例えば、2014年度の診療報酬改定で「短期滞在手術基本料3」に白内障手術が含まれたことで、眼科から「改定の影響を試算して欲しい」とオーダーが入りました。その際、眼科は「収入の変動のみの試算」とのオーダーだったのですが、中島部長は収支(原価、人件費、収入)の変動も試算して説明に行きました。改定の影響が大きく、何らかの対策が必要と考えて悩まれていると読み取った中島部長は、現状を多角的な視点で把握し、より具体的な対策をイメージしやすいように、原価計算を組み込みました。結果、眼科ではスタッフ医師たちの理解を得て、在院日数の短縮に向けて大きく動き、数千万円単位の減収を回避することに成功しています。
実は中島部長、以前から白内障手術の在院日数短縮を大きな課題と捉えていました。実際、過去に何度か現場に提案はしていたものの、行動変容には至りませんでした。
中島部長は、自動車メーカーで原価計算をしていた当時の経験を振り返ります。
「原価は考え方や定義次第でいかようにも変化する。実は原価計算のあり方について喧々諤々の議論を続けることは、あまり重要なことではない。
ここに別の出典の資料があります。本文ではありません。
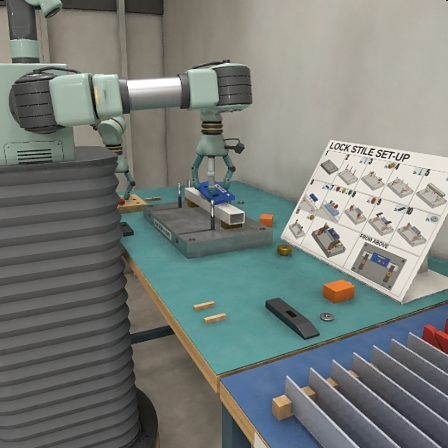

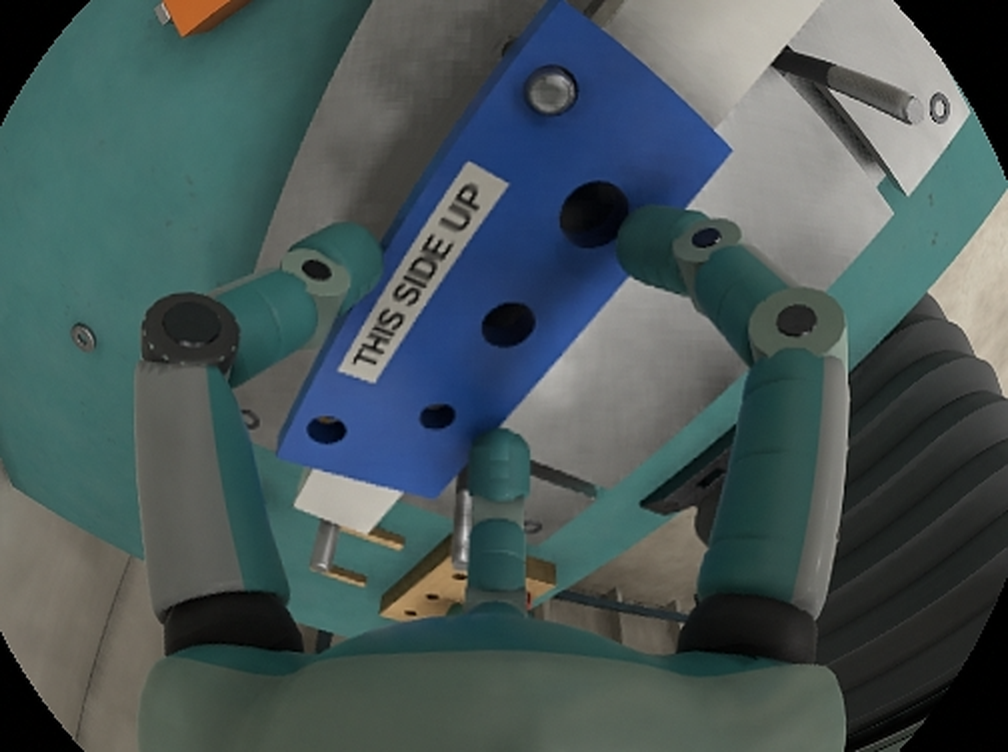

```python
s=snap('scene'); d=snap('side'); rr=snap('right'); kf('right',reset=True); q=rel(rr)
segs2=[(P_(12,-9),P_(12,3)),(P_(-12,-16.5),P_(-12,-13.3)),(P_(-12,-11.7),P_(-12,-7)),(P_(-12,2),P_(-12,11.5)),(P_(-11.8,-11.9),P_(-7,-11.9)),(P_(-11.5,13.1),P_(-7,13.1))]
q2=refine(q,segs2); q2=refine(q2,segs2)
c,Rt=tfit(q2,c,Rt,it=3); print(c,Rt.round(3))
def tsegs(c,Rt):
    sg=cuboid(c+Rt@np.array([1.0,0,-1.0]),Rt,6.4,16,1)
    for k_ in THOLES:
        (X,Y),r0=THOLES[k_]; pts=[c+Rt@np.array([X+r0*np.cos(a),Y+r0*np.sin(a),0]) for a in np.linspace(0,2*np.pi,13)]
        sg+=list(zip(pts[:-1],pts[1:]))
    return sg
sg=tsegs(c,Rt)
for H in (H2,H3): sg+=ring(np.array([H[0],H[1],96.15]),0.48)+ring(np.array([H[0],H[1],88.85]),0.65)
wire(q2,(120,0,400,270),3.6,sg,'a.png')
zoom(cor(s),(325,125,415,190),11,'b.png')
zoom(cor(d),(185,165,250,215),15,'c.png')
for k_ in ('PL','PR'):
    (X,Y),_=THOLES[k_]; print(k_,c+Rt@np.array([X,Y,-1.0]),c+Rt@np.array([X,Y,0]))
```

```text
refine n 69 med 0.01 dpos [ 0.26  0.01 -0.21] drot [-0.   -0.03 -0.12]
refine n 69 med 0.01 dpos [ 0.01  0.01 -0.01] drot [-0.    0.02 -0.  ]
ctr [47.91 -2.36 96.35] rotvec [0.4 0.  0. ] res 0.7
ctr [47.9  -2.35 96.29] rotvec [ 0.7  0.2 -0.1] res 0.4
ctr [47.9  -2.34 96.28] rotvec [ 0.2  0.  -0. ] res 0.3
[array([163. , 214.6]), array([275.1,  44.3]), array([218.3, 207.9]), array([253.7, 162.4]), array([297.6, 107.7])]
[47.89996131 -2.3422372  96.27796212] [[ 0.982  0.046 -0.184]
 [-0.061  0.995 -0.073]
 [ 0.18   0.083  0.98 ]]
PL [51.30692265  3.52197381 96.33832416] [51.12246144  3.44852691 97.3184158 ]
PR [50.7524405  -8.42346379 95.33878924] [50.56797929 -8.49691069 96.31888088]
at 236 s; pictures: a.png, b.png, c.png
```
重要なことは、より正確な原価計算方法を示すことではなく、『現状とあるべき姿を示して、最終的にどうすべきか』というベクトルを、関係者間ですり合わせることだ」
同じような考え方で、マーケティング学の巨匠であるT・レビット博士の「ドリルを買う人が欲しいのは穴である」という有名な言葉があります。中島部長は白内障手術の在院日数短縮の議論をするため、「どのドリルを買うか」の議論をすることは避け、関係者間でしっかりと「穴を開ける」という意思決定ができる時期を伺ってきました。今回、眼科からのデータ提出依頼を受けて、「責任ある当事者のモチベーションがあるこのタイミングを決してムダにしない」という姿勢で臨んだ結果、成果を出すことができたと言います。
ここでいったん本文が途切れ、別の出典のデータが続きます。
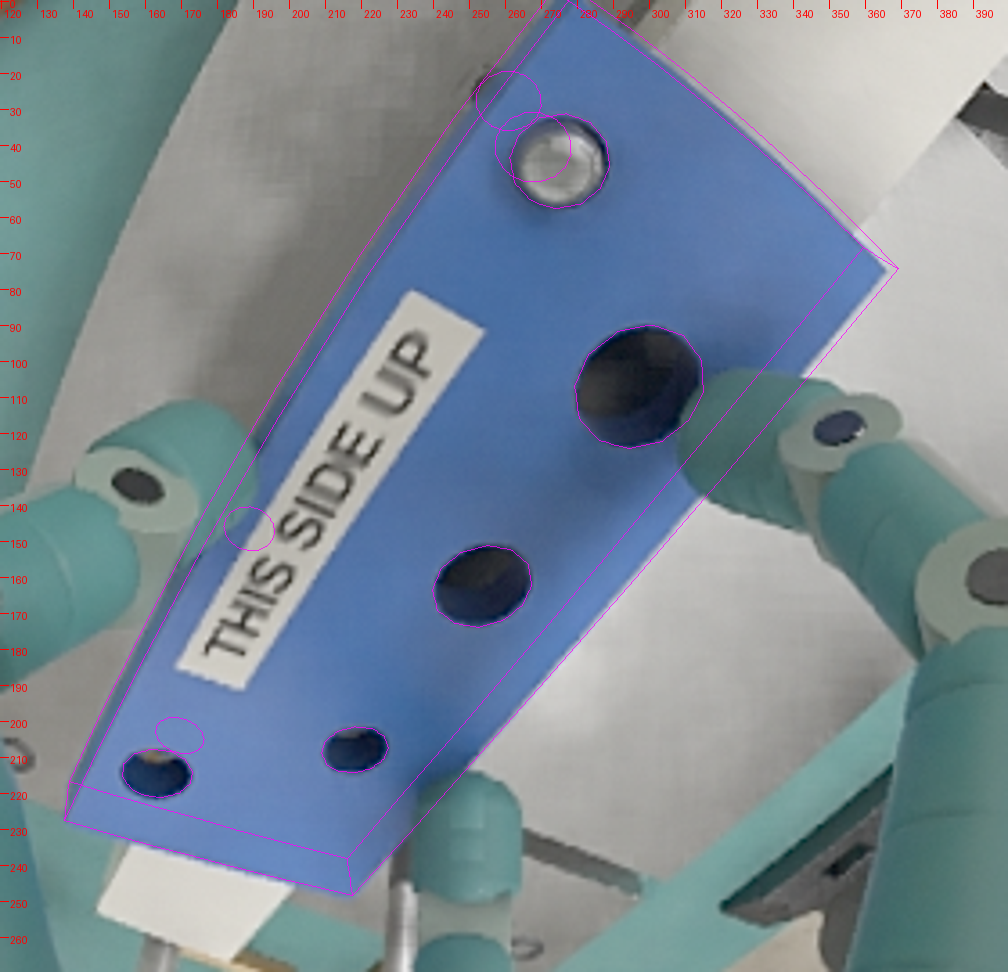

とは言え、上記の視点をしっかりと持って準備しても、相手が「変化をいとわない、前向きな組織」でなかったりして、うまくいかないことも多々あります。そうした時に意気消沈せず、いつまでも引きずらないことを意識しているそうです。失敗したとしても、そこには次の情報提供の機会に向けたデータ分析の基盤強化、現場の真意を推測する力となるヒントが無数に転がっているはずです。それらをしっかりと拾い上げて、「8割うまくいけばいいんだから仕方がない」などと割り切り、次に繋げられるか否かで、経営企画を担当する人の成長は、大きく左右されると強調しました。